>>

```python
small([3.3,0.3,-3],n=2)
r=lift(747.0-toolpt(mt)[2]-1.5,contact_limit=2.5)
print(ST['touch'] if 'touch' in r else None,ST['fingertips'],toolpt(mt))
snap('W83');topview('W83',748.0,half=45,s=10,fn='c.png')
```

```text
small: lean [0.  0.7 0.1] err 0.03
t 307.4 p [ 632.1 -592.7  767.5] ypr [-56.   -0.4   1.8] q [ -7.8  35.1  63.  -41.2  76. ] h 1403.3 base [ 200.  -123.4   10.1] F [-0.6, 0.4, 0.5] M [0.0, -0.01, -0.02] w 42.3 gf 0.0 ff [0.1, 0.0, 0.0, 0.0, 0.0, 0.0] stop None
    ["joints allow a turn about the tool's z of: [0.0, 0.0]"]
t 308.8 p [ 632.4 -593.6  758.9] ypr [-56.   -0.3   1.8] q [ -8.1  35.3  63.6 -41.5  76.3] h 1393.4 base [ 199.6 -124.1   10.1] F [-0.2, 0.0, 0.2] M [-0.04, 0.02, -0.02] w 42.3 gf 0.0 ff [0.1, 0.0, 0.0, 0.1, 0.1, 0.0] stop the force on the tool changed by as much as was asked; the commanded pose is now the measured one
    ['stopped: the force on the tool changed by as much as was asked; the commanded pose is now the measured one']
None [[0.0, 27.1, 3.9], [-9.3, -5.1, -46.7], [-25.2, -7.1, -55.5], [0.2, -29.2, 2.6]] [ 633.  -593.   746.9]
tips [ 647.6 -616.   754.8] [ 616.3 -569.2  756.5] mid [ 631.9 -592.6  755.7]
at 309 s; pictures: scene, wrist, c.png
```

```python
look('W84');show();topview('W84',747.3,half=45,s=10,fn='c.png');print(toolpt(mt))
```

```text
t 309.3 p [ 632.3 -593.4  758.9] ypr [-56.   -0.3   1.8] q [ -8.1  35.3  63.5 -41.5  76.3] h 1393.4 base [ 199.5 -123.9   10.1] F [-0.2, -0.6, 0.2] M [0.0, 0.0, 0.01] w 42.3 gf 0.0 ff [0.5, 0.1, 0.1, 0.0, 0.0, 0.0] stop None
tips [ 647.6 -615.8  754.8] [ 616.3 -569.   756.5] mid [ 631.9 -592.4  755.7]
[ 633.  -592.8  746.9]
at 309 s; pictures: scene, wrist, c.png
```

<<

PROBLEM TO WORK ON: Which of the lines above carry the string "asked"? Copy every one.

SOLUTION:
t 308.8 p [ 632.4 -593.6  758.9] ypr [-56.   -0.3   1.8] q [ -8.1  35.3  63.6 -41.5  76.3] h 1393.4 base [ 199.6 -124.1   10.1] F [-0.2, 0.0, 0.2] M [-0.04, 0.02, -0.02] w 42.3 gf 0.0 ff [0.1, 0.0, 0.0, 0.1, 0.1, 0.0] stop the force on the tool changed by as much as was asked; the commanded pose is now the measured one
    ['stopped: the force on the tool changed by as much as was asked; the commanded pose is now the measured one']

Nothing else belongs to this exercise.